Fourth, it is possible to present evidence that the defendant engaged in similar deceptive practices to other consumers. Under the MMPA, this type of so-called “me too” evidence is admissible for the purposes of proving punitive damages. In order to obtain punitive damages under an MMPA claim, you must demonstrate by clear and convincing evidence that the defendant intentionally harmed you without just cause or acted with a deliberate and flagrant disregard for the safety of others. Even if punitive damages are applicable under the facts of your MMPA case, any so-called “me too” evidence must be connected enough to the wrongful conduct you are alleging so as to show the defendant’s disposition, intention, or motive in the commission of the particular acts for which damages are claimed. 

Importantly, while you are permitted to seek punitive damages in an MMPA claim, you are not permitted to make a request for punitive damages in your initial lawsuit. Rather, once your attorney believes that he or she has collected through the discovery process enough evidence/testimony to satisfy Missouri’s punitive damages’ standard, your attorney must request a hearing before the Court, present the evidence, and request leave from the Court to amend your lawsuit to include punitive damages. You will only be permitted leave to do so if the judge believes that the evidence presented is sufficient for a reasonable jury to find in your favor at trial as to the applicability of punitive damages.

Can You Recover Attorneys’ Fees Under The MMPA?

The short answer is, yes. However, in order to recover attorneys’ fees under the MMPA, you would have to successfully try your MMPA claim to a jury (i.e., you would have to win your MMPA claim at trial). To put this requirement into perspective, as discussed above, your case may very well proceed to a jury on more than just your MMPA claim. As a hypothetical, assume you submitted both your MMPA claim and a fraud claim to the jury. In this hypothetical, there are four (4) possible outcomes for the jury’s verdict: 

1. You win both your MMPA and fraud claims—you are entitled to recover attorneys’ fees. 

2. You win your MMPA claim, but you lose the fraud claim—you are entitled to recover attorneys’ fees. 

3. You win the fraud claims, but you lose the MMPA claim—you are NOT entitled to recover attorneys’ fees. 

4. You lose both your MMPA and fraud claims—you are NOT entitled to recover attorneys’ fees. 

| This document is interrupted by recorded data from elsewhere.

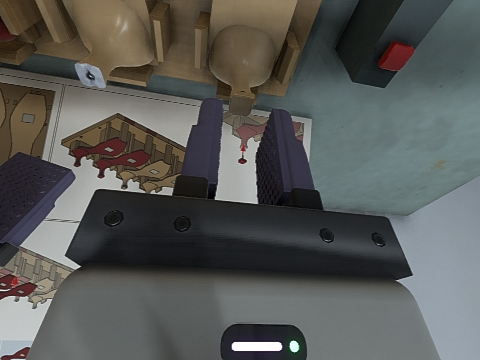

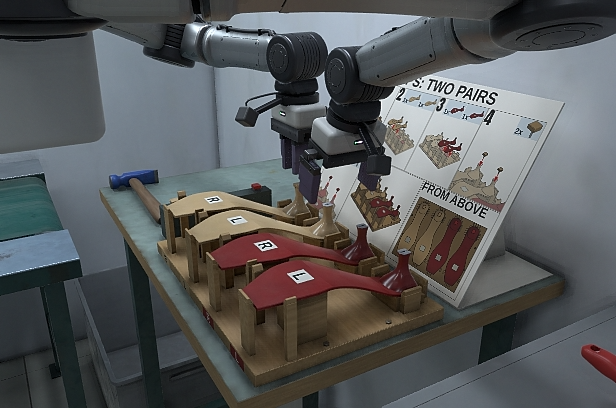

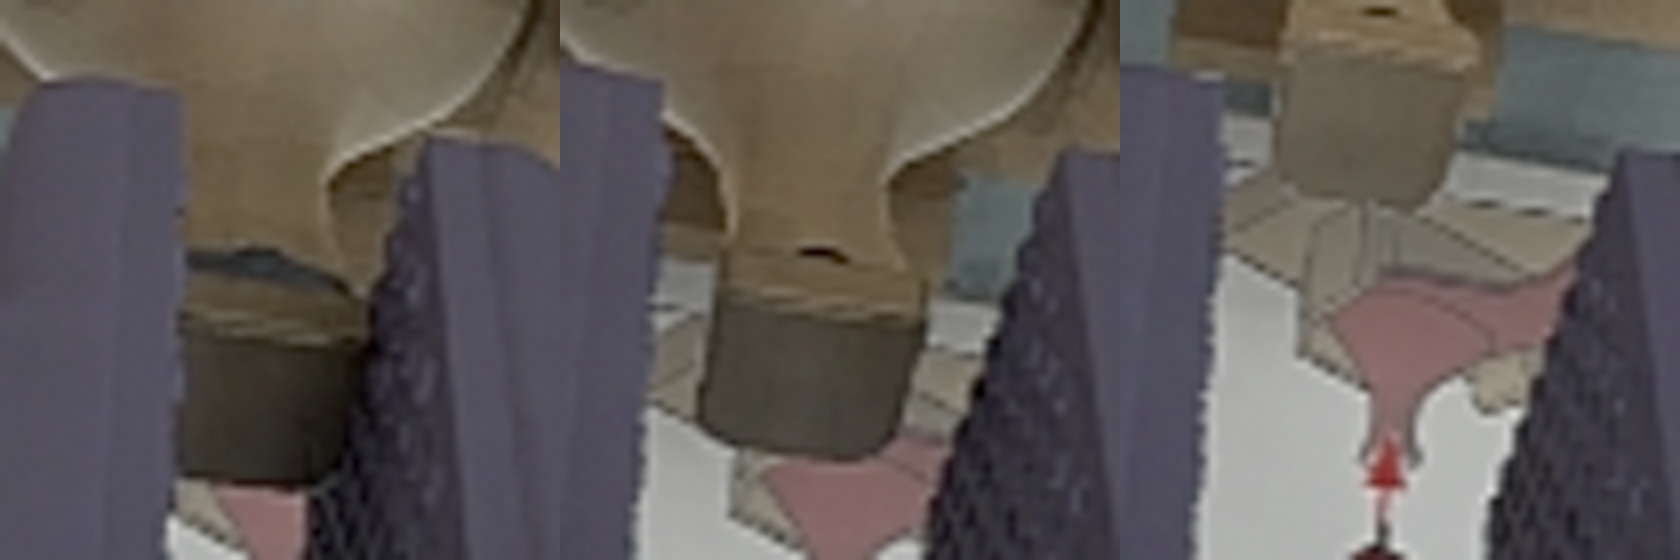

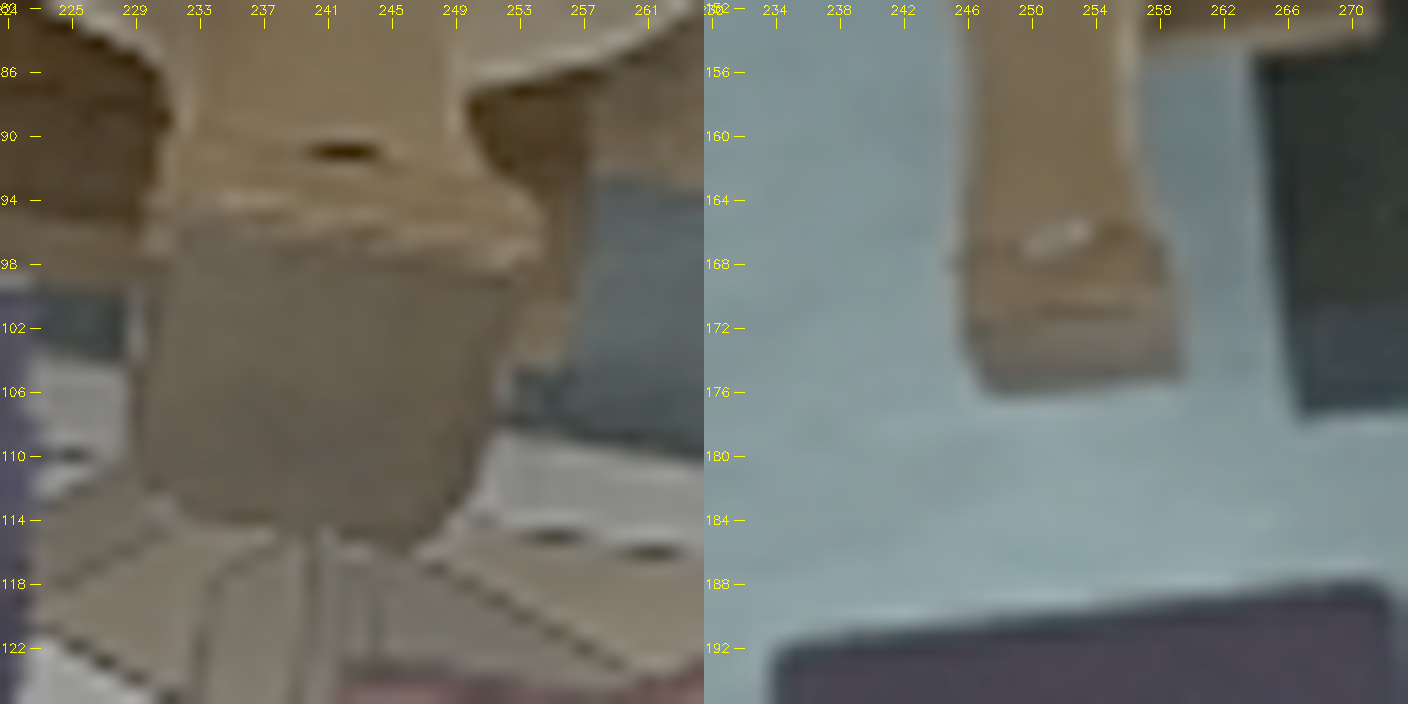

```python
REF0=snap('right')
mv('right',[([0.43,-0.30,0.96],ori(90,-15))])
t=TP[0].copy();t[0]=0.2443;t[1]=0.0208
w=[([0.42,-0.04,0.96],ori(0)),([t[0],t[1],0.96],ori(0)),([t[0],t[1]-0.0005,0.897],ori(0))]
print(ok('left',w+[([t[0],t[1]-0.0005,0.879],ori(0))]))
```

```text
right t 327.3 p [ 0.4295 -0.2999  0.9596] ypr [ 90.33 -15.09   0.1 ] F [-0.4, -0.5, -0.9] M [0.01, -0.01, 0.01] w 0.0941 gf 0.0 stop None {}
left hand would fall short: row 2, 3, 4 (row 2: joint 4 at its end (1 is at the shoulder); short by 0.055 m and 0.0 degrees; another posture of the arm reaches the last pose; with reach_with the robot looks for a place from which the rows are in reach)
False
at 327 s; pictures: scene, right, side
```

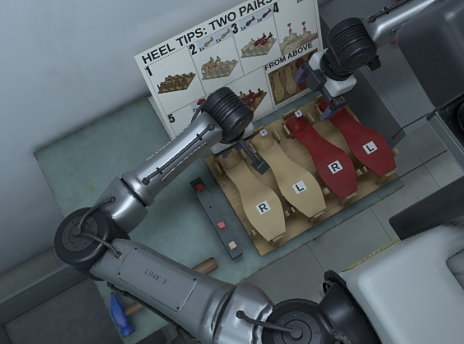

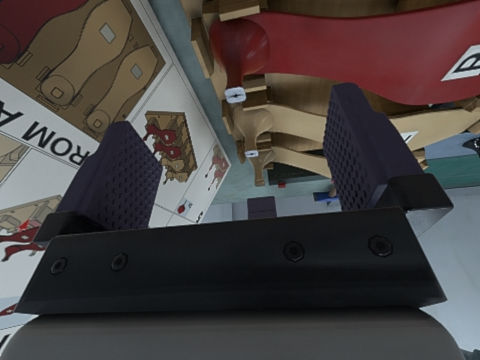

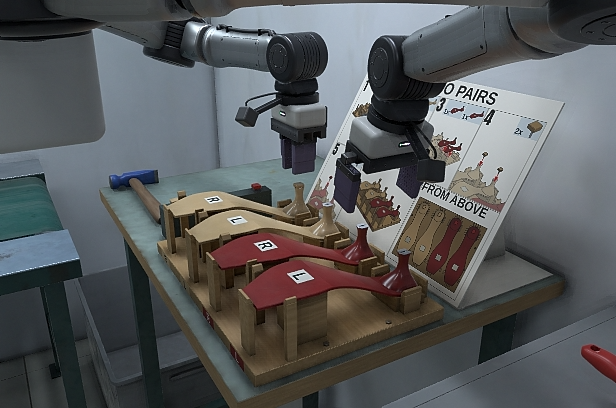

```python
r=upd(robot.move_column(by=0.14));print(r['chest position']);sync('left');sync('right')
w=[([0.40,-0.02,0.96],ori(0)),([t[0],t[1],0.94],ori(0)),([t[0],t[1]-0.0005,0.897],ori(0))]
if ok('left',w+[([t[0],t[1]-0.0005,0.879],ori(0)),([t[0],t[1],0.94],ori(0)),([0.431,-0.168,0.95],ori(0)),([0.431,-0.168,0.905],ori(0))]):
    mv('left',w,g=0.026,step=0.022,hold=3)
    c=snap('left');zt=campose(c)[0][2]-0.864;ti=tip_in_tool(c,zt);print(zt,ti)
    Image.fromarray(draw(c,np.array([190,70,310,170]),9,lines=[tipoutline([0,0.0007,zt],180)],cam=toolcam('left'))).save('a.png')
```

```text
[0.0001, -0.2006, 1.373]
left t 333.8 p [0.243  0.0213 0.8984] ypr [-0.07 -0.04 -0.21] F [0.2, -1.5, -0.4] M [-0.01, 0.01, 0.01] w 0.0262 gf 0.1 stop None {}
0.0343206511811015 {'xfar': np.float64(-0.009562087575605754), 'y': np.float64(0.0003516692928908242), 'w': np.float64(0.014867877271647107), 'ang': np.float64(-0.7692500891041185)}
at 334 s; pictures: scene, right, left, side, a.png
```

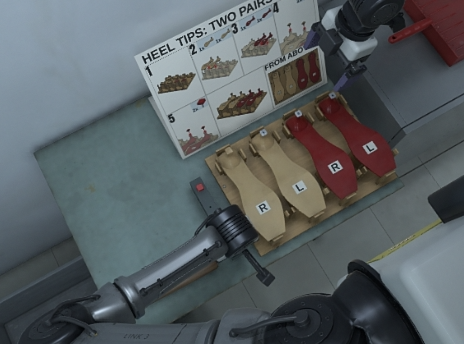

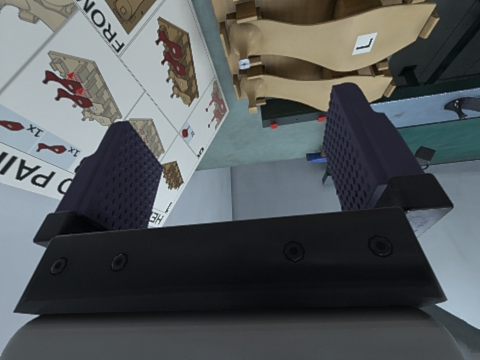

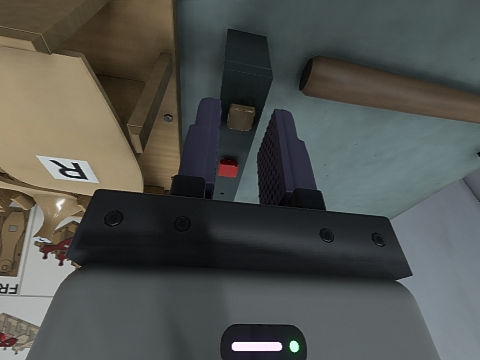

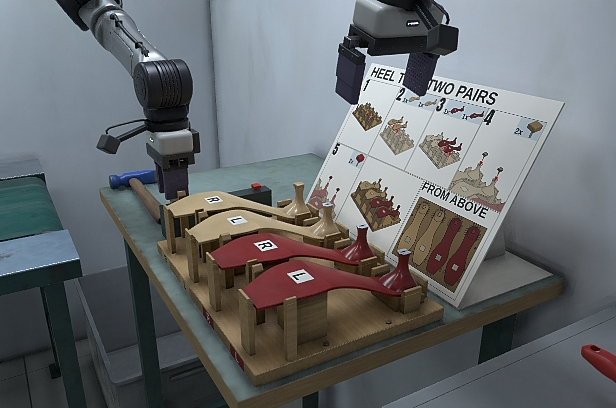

What Are Some Potential Defenses To An MMPA Action

The principal defense to an MMPA claim is that the transaction at issue in the lawsuit does not fall within the statute’s coverage (i.e., the plaintiff has failed to satisfy one or more of the elements discussed above). For example, simple breach of contract claims or claims based on an attempted purchase of goods or services are not covered under the MMPA. You may be wondering, “what if I signed a contracted stating that I was purchasing a good or service ‘as is’”? The good news here is that contract terms stating that an item is purchased “as is” or that contain some other type of disclaimer, do not constitute valid defenses to an MMPA claim. However, it is possible for unambiguous contract terms to sometimes defeat a claim alleging defective practice. Here, the defense is less about an actual legal defense and more about the contract’s terms demonstrating that the defendant’s conduct was not deceptive. For example, if a contract for the purchase of a vehicle clearly states that the vehicle’s transmission will need rebuilt, you would have a tough time proving that the dealership deceptively hid any issues with the vehicle’s transmission. Finally, the MMPA does not apply to any transaction related to the purchase of a new residence whereby the buyer is offered and accepts in the sale’s contract an express warranty by the builder or through a third-party warranty company paid for by the builder, so long as the sale’s contract contains substantially the specified statutory disclaimer.